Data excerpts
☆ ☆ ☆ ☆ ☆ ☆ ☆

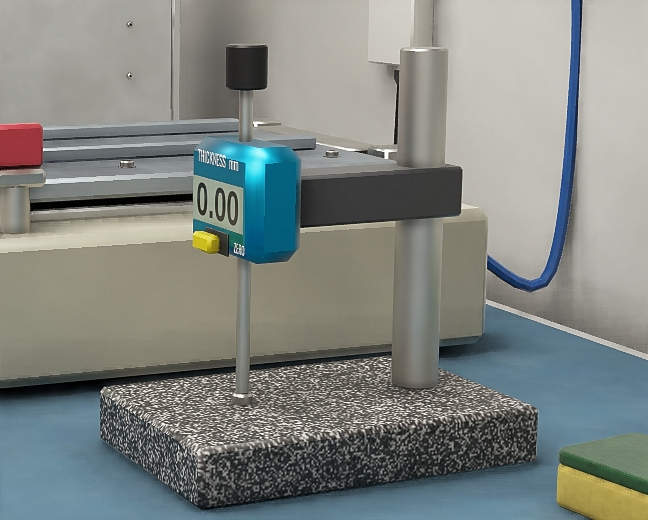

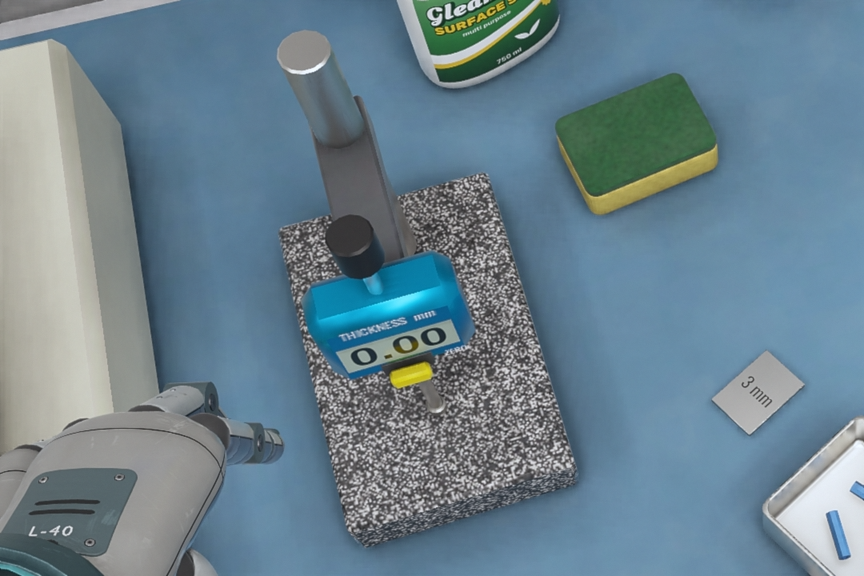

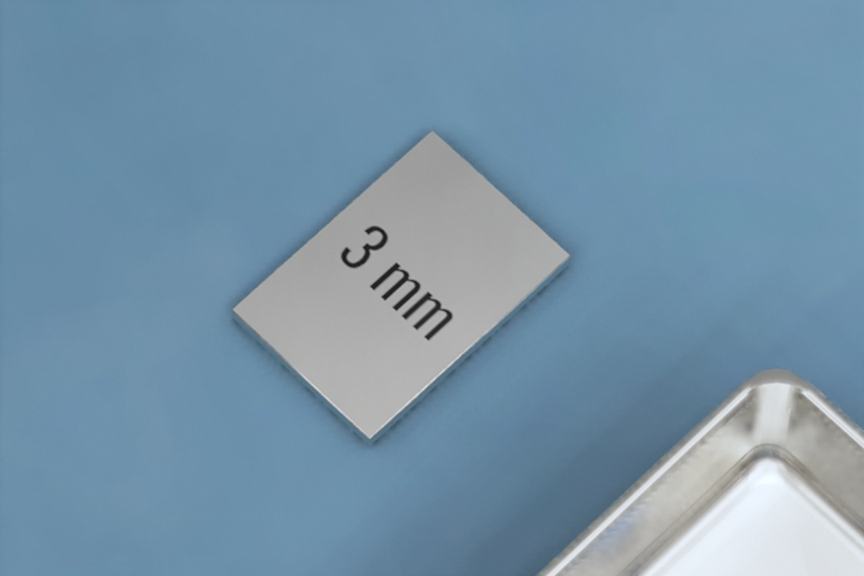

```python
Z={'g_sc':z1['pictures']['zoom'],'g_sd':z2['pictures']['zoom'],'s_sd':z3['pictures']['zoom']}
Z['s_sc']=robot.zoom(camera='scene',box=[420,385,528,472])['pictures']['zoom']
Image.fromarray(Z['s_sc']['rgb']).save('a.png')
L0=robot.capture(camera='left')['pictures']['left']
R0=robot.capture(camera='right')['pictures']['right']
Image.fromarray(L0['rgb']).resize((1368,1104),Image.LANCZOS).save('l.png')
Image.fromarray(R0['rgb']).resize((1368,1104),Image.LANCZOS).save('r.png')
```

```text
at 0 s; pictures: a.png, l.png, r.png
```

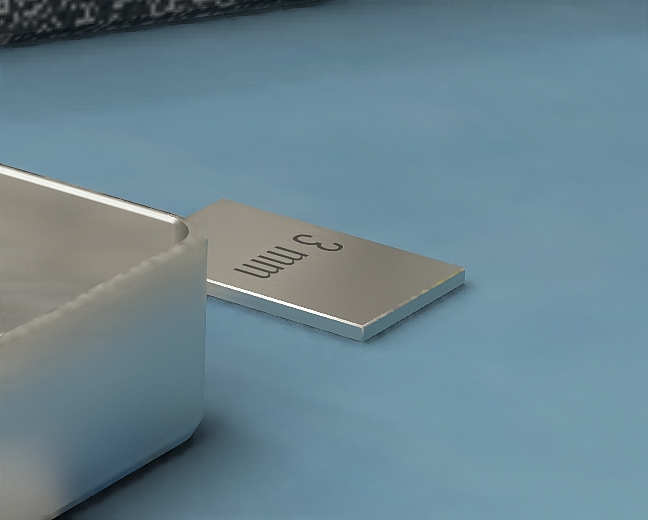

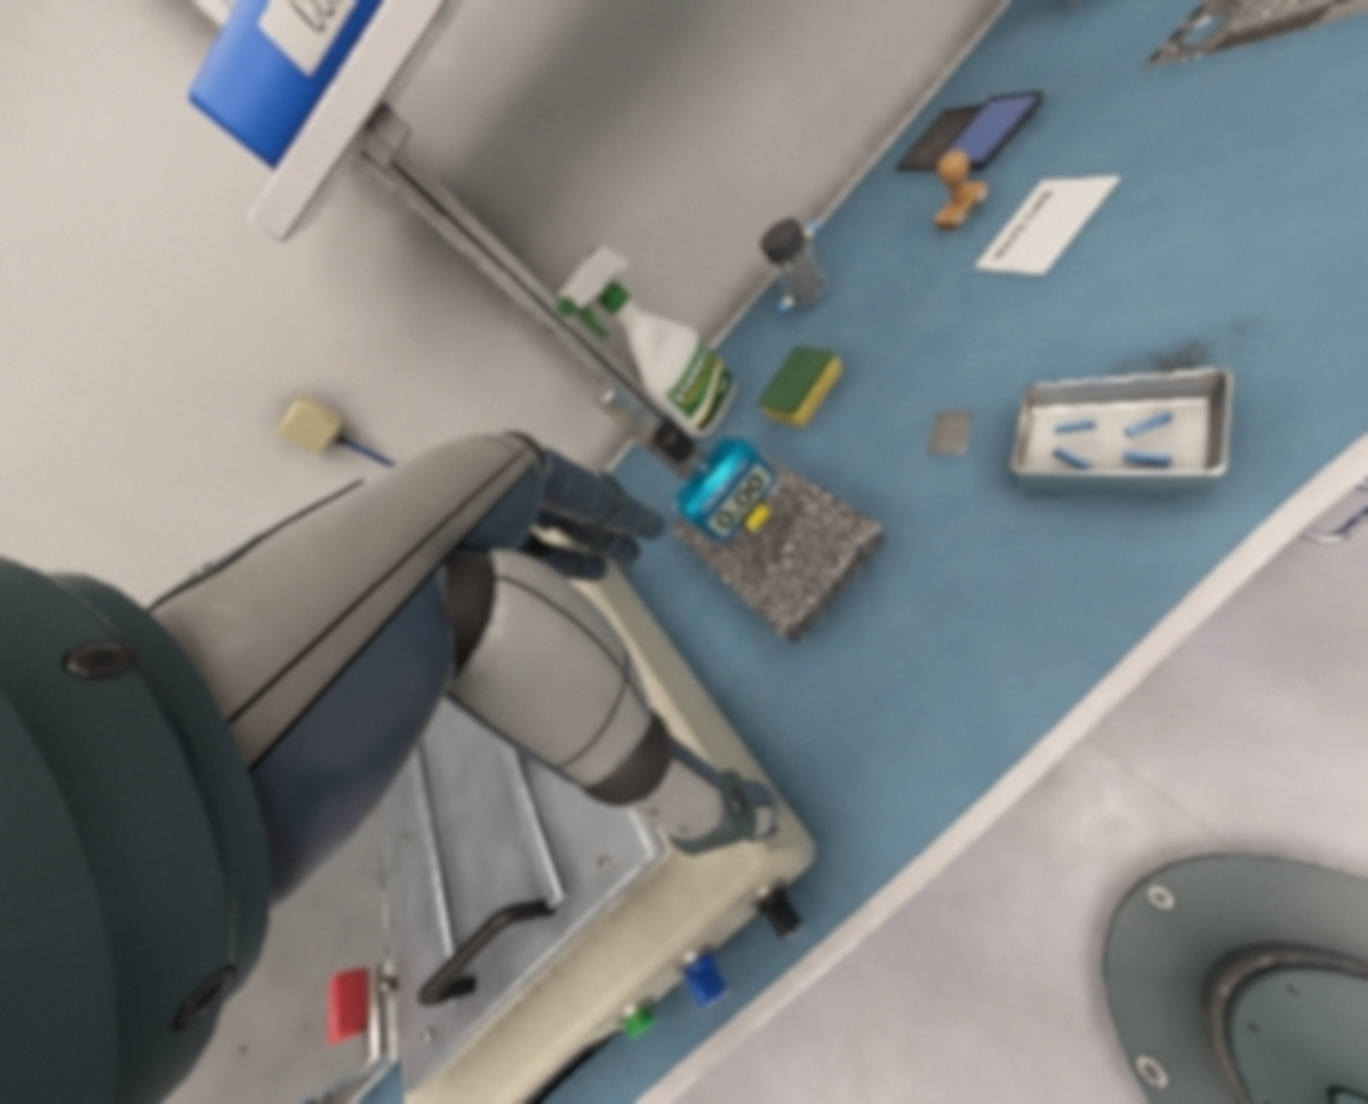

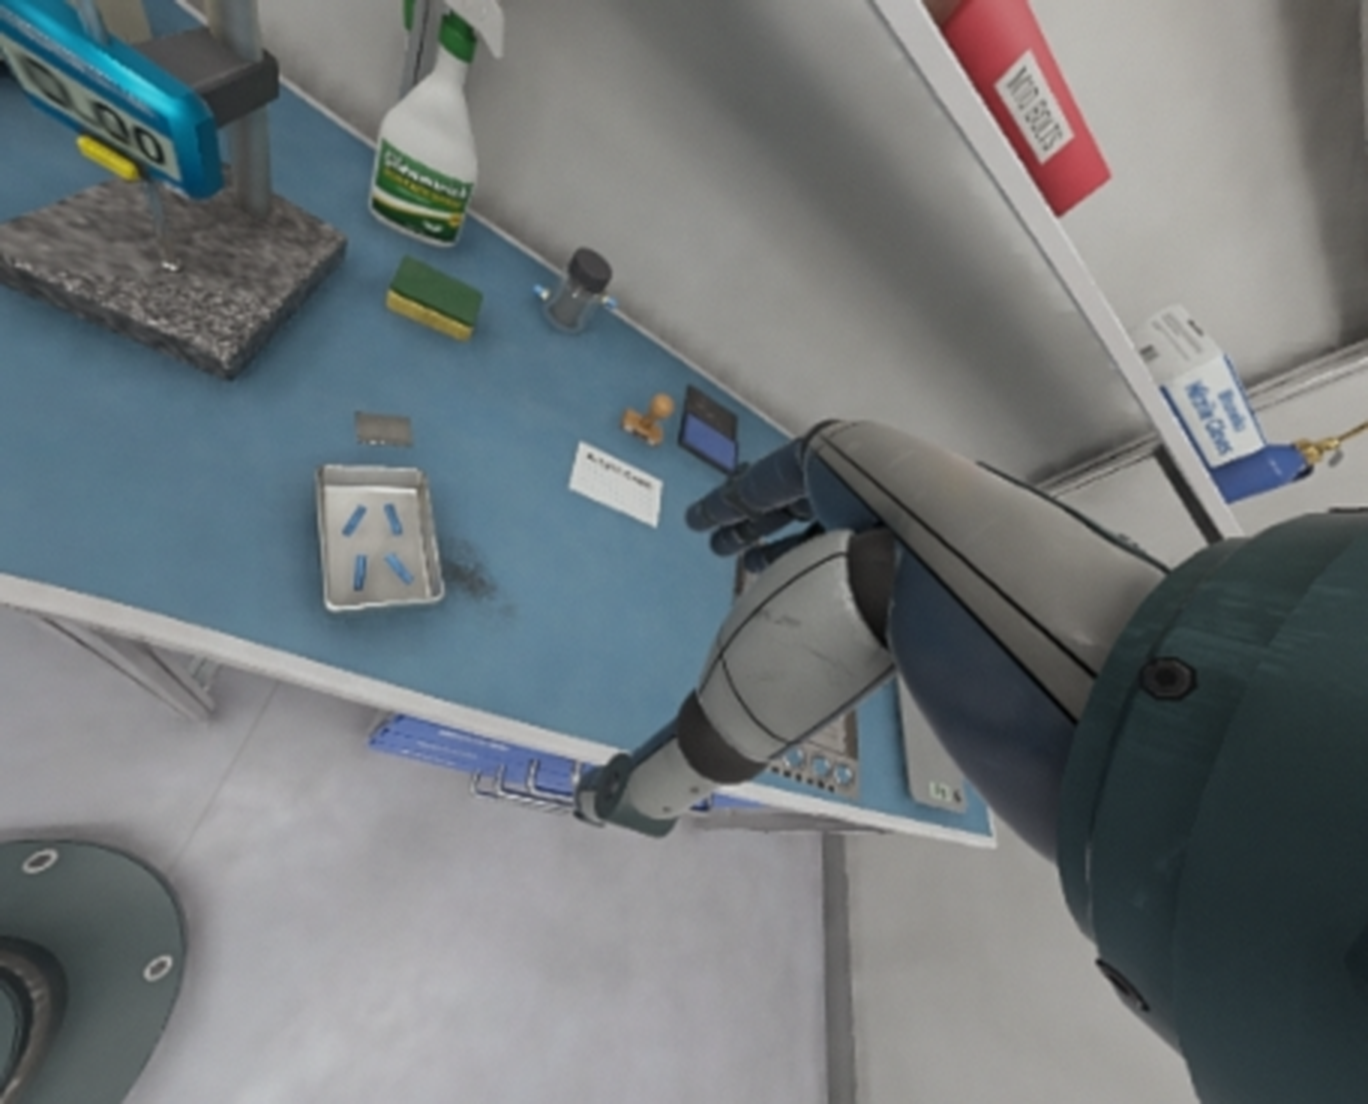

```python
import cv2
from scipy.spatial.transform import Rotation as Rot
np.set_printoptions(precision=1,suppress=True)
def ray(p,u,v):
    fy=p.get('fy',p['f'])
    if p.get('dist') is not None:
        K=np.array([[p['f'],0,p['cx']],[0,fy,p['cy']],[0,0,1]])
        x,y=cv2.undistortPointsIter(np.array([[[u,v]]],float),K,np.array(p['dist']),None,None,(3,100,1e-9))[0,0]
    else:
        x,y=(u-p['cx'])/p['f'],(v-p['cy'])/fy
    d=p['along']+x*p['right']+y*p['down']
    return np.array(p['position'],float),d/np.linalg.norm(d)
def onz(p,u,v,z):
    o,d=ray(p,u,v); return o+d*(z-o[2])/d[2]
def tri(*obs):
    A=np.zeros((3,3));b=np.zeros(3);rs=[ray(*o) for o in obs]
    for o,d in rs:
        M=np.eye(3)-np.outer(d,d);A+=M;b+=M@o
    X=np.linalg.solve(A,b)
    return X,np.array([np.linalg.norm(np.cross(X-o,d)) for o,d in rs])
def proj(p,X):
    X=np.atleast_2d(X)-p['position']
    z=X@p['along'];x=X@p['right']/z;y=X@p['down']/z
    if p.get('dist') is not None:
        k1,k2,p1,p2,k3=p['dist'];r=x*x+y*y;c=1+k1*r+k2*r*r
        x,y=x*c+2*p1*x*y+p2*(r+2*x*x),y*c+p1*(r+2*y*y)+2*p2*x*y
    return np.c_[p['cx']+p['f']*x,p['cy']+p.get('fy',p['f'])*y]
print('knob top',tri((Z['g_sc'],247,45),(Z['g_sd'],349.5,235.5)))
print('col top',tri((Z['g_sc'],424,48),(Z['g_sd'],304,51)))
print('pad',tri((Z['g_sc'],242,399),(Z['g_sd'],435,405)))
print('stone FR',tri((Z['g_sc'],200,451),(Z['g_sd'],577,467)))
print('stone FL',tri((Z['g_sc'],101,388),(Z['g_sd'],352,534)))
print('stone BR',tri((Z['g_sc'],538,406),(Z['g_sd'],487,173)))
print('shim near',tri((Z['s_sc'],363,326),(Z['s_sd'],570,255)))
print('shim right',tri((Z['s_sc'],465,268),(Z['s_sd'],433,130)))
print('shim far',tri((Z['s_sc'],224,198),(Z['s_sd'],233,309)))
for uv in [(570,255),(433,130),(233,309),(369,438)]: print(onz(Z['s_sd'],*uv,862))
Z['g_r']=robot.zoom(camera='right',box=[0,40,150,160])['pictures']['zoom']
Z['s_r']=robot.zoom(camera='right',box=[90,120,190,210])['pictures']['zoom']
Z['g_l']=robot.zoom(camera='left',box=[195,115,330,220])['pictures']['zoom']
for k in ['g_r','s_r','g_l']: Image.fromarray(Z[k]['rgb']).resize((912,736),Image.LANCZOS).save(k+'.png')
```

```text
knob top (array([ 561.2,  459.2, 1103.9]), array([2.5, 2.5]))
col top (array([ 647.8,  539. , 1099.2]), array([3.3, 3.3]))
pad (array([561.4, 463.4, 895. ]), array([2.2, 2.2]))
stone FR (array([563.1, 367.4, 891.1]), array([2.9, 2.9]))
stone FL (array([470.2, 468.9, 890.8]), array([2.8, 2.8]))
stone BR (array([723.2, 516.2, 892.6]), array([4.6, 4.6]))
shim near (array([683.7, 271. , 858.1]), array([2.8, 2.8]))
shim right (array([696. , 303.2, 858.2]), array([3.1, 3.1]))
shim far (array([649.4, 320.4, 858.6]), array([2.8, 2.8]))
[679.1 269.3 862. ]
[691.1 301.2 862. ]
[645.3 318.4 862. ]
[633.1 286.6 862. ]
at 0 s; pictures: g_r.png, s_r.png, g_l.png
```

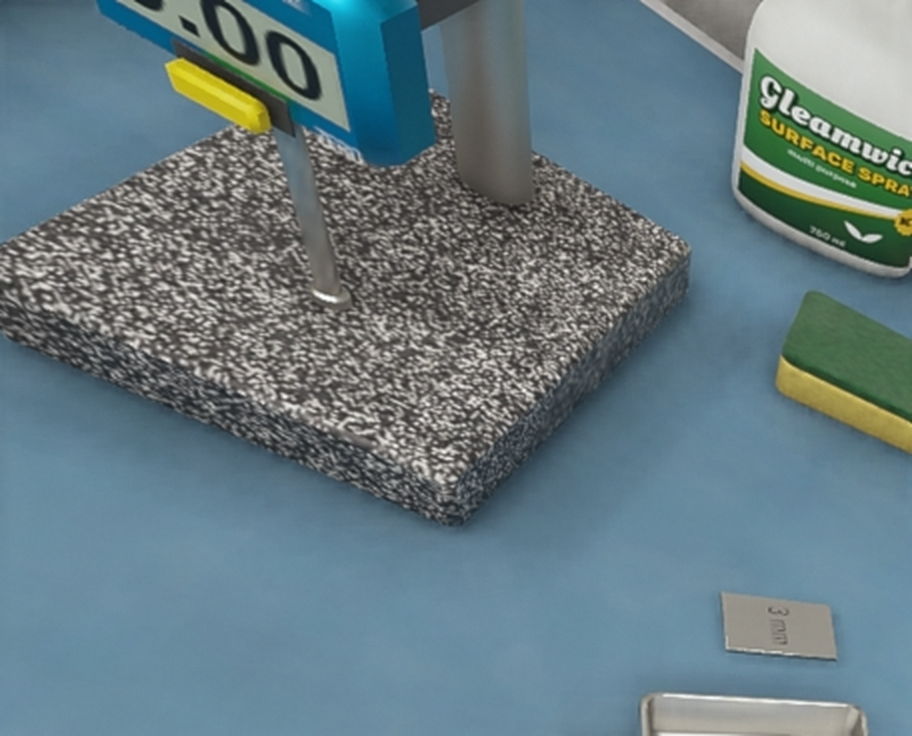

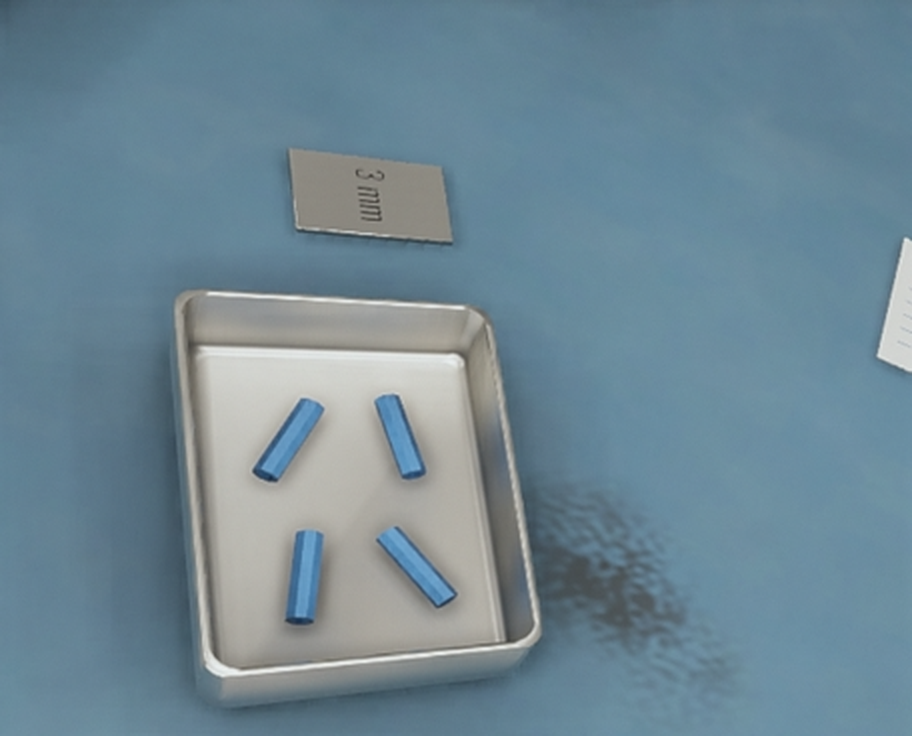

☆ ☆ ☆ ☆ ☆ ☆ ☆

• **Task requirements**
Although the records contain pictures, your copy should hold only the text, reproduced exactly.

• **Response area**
```python
Z={'g_sc':z1['pictures']['zoom'],'g_sd':z2['pictures']['zoom'],'s_sd':z3['pictures']['zoom']}
Z['s_sc']=robot.zoom(camera='scene',box=[420,385,528,472])['pictures']['zoom']
Image.fromarray(Z['s_sc']['rgb']).save('a.png')
L0=robot.capture(camera='left')['pictures']['left']
R0=robot.capture(camera='right')['pictures']['right']
Image.fromarray(L0['rgb']).resize((1368,1104),Image.LANCZOS).save('l.png')
Image.fromarray(R0['rgb']).resize((1368,1104),Image.LANCZOS).save('r.png')
```

```text
at 0 s; pictures: a.png, l.png, r.png
```




```python
import cv2
from scipy.spatial.transform import Rotation as Rot
np.set_printoptions(precision=1,suppress=True)
def ray(p,u,v):
    fy=p.get('fy',p['f'])
    if p.get('dist') is not None:
        K=np.array([[p['f'],0,p['cx']],[0,fy,p['cy']],[0,0,1]])
        x,y=cv2.undistortPointsIter(np.array([[[u,v]]],float),K,np.array(p['dist']),None,None,(3,100,1e-9))[0,0]
    else:
        x,y=(u-p['cx'])/p['f'],(v-p['cy'])/fy
    d=p['along']+x*p['right']+y*p['down']
    return np.array(p['position'],float),d/np.linalg.norm(d)
def onz(p,u,v,z):
    o,d=ray(p,u,v); return o+d*(z-o[2])/d[2]
def tri(*obs):
    A=np.zeros((3,3));b=np.zeros(3);rs=[ray(*o) for o in obs]
    for o,d in rs:
        M=np.eye(3)-np.outer(d,d);A+=M;b+=M@o
    X=np.linalg.solve(A,b)
    return X,np.array([np.linalg.norm(np.cross(X-o,d)) for o,d in rs])
def proj(p,X):
    X=np.atleast_2d(X)-p['position']
    z=X@p['along'];x=X@p['right']/z;y=X@p['down']/z
    if p.get('dist') is not None:
        k1,k2,p1,p2,k3=p['dist'];r=x*x+y*y;c=1+k1*r+k2*r*r
        x,y=x*c+2*p1*x*y+p2*(r+2*x*x),y*c+p1*(r+2*y*y)+2*p2*x*y
    return np.c_[p['cx']+p['f']*x,p['cy']+p.get('fy',p['f'])*y]
print('knob top',tri((Z['g_sc'],247,45),(Z['g_sd'],349.5,235.5)))
print('col top',tri((Z['g_sc'],424,48),(Z['g_sd'],304,51)))
print('pad',tri((Z['g_sc'],242,399),(Z['g_sd'],435,405)))
print('stone FR',tri((Z['g_sc'],200,451),(Z['g_sd'],577,467)))
print('stone FL',tri((Z['g_sc'],101,388),(Z['g_sd'],352,534)))
print('stone BR',tri((Z['g_sc'],538,406),(Z['g_sd'],487,173)))
print('shim near',tri((Z['s_sc'],363,326),(Z['s_sd'],570,255)))
print('shim right',tri((Z['s_sc'],465,268),(Z['s_sd'],433,130)))
print('shim far',tri((Z['s_sc'],224,198),(Z['s_sd'],233,309)))
for uv in [(570,255),(433,130),(233,309),(369,438)]: print(onz(Z['s_sd'],*uv,862))
Z['g_r']=robot.zoom(camera='right',box=[0,40,150,160])['pictures']['zoom']
Z['s_r']=robot.zoom(camera='right',box=[90,120,190,210])['pictures']['zoom']
Z['g_l']=robot.zoom(camera='left',box=[195,115,330,220])['pictures']['zoom']
for k in ['g_r','s_r','g_l']: Image.fromarray(Z[k]['rgb']).resize((912,736),Image.LANCZOS).save(k+'.png')
```

```text
knob top (array([ 561.2,  459.2, 1103.9]), array([2.5, 2.5]))
col top (array([ 647.8,  539. , 1099.2]), array([3.3, 3.3]))
pad (array([561.4, 463.4, 895. ]), array([2.2, 2.2]))
stone FR (array([563.1, 367.4, 891.1]), array([2.9, 2.9]))
stone FL (array([470.2, 468.9, 890.8]), array([2.8, 2.8]))
stone BR (array([723.2, 516.2, 892.6]), array([4.6, 4.6]))
shim near (array([683.7, 271. , 858.1]), array([2.8, 2.8]))
shim right (array([696. , 303.2, 858.2]), array([3.1, 3.1]))
shim far (array([649.4, 320.4, 858.6]), array([2.8, 2.8]))
[679.1 269.3 862. ]
[691.1 301.2 862. ]
[645.3 318.4 862. ]
[633.1 286.6 862. ]
at 0 s; pictures: g_r.png, s_r.png, g_l.png
```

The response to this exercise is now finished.